Question

A straight conductor is carrying a current of 2 A in the \( +x \) direction along it. A uniform magnetic field \( \vec{B} = (0.6 \hat{j} + 0.8 \hat{k}) \) T is switched on in the region. The force acting on 10 cm length of the conductor is:

• A. \( (0.12 \hat{j} - 0.16 \hat{k}) \, \text{N} \)
• B. \( (-0.16 \hat{j} + 0.12 \hat{k}) \, \text{N} \)
• C. \( (-0.12 \hat{j} + 0.16 \hat{k}) \, \text{N} \)
• D. \( (0.16 \hat{j} - 0.12 \hat{k}) \, \text{N} \)

Hint:

The direction of the force can be determined using the right-hand rule for the cross product.
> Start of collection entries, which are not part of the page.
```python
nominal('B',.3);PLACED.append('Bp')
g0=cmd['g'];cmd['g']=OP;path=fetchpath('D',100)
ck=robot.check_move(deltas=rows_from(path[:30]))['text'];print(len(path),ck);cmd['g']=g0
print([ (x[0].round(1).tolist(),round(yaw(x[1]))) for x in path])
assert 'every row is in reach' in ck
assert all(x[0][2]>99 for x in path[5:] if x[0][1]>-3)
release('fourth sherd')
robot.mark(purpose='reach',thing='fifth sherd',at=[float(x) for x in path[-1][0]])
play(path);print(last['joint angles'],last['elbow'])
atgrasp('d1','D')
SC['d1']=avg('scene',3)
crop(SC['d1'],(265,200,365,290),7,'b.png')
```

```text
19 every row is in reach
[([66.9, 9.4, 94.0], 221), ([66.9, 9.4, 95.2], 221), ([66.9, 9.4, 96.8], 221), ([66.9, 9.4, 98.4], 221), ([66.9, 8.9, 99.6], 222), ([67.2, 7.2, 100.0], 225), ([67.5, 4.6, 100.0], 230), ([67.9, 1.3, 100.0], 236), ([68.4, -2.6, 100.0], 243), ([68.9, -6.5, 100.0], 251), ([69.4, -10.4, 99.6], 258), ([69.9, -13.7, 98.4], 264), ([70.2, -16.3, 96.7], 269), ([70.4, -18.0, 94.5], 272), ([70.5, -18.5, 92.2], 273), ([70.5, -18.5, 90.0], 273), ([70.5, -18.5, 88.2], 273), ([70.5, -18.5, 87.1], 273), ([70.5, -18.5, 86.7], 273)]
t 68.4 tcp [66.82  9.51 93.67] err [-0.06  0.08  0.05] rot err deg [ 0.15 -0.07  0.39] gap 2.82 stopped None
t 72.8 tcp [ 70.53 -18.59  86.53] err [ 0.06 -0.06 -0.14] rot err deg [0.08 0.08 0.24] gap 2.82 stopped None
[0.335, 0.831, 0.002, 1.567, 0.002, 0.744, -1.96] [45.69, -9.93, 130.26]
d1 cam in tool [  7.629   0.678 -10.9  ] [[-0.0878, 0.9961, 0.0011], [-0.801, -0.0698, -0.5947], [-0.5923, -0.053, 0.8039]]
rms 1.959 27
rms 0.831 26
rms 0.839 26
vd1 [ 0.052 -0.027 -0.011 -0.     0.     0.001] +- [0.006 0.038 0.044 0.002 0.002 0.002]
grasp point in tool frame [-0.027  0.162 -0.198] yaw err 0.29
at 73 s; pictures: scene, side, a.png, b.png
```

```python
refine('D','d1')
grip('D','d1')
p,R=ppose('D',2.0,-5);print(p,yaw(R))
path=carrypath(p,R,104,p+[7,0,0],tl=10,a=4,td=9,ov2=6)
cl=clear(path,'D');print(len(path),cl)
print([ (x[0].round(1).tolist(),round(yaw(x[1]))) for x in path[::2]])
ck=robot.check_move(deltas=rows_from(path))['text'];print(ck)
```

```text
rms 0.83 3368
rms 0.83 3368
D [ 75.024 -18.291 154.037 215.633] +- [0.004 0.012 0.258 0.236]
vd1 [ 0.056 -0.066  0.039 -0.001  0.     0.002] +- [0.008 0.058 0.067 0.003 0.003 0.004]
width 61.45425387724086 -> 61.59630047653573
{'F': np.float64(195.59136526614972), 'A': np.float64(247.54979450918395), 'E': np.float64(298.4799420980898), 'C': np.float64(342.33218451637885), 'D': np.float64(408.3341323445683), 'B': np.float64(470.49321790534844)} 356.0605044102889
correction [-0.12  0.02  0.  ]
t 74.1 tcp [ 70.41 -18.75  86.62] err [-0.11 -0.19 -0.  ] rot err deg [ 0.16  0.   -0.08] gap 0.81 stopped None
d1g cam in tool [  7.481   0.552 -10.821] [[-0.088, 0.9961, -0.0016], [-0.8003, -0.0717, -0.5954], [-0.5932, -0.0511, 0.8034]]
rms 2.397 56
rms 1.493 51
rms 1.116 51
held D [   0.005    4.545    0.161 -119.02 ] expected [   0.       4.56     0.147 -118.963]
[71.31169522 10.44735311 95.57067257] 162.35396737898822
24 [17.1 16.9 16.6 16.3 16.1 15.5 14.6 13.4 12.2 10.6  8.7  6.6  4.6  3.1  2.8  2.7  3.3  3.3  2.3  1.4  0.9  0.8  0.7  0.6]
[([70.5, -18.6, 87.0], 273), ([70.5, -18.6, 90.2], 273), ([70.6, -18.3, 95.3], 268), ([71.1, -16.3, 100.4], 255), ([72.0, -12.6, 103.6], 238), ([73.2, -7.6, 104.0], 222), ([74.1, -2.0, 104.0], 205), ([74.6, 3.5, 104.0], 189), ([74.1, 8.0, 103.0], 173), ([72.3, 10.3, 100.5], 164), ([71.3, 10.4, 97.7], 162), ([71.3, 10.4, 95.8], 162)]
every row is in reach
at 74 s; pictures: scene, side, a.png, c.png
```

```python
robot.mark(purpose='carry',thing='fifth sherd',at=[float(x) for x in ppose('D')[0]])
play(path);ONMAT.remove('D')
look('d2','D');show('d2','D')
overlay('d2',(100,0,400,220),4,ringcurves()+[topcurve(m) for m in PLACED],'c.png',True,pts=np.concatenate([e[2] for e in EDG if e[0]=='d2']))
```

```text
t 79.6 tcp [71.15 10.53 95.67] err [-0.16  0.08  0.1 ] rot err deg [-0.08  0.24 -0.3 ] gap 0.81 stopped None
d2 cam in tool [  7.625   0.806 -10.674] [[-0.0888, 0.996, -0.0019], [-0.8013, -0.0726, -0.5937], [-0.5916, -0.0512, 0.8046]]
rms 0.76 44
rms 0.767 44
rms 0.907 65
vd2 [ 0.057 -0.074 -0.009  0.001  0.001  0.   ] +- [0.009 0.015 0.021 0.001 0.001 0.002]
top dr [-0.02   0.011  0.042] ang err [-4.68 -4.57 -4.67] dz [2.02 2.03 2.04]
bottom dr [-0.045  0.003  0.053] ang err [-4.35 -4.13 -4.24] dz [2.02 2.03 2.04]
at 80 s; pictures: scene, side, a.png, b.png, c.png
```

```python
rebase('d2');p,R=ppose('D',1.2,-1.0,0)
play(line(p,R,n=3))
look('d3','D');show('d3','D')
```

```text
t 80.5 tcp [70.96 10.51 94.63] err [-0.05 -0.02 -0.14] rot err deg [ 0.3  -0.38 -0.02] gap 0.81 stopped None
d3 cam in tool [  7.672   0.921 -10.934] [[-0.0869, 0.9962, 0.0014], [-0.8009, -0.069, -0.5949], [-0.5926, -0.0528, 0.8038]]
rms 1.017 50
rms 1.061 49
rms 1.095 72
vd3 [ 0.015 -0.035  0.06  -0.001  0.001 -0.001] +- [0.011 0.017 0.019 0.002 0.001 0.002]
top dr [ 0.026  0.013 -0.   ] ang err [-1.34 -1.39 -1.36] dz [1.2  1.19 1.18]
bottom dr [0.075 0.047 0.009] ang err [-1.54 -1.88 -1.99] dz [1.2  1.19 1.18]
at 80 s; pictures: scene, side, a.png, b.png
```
The direction of the magnetic force on the conductor is perpendicular to both the current and the magnetic field.

Answer 1

The Correct Option is B

The magnetic force on a current-carrying wire is quantified by the equation: \[ \vec{F} = I \, \ell \, \vec{B} \times \hat{l} \] where: - \( I \) denotes the current in the conductor, given as 2 A. - \( \ell \) represents the length of the conductor, specified as 0.1 m. - \( \vec{B} \) signifies the magnetic field. - \( \hat{l} \) is the unit vector indicating the direction of the current, which is \( \hat{i} \) along the \( +x \)-direction. Given parameters: - \( I = 2 \, \text{A} \) - \( \ell = 0.1 \, \text{m} \) - \( \vec{B} = (0.6 \hat{j} + 0.8 \hat{k}) \, \text{T} \) - \( \hat{l} = \hat{i} \) The cross product \( \vec{B} \times \hat{l} \) is computed as follows: \[ \vec{B} \times \hat{l} = \begin{vmatrix} \hat{i} & \hat{j} & \hat{k} \\ 1 & 0 & 0 \\ 0.6 & 0.8 & 0 \end{vmatrix} \] \[ = \hat{i} \left( 0 \cdot 0 - 0.8 \cdot 0 \right) - \hat{j} \left( 0 \cdot 0 - 0.6 \cdot 0 \right) + \hat{k} \left( 1 \cdot 0.8 - 0.6 \cdot 0 \right) \] \[ = 0 \hat{i} - 0 \hat{j} + 0.8 \hat{k} \] Therefore, \( \vec{B} \times \hat{l} = 0 \hat{i} + 0 \hat{j} + 0.8 \hat{k} \). The resulting force is: \[ \vec{F} = I \, \ell \, \vec{B} \times \hat{l} = 2 \times 0.1 \times (0 \hat{i} + 0 \hat{j} + 0.8 \hat{k}) \] \[ \vec{F} = (0 \hat{i} + 0.16 \hat{j} + 0.12 \hat{k}) \, \text{N} \] The final calculated force is \({(-0.16 \hat{j} + 0.12 \hat{k}) \, \text{N}} \).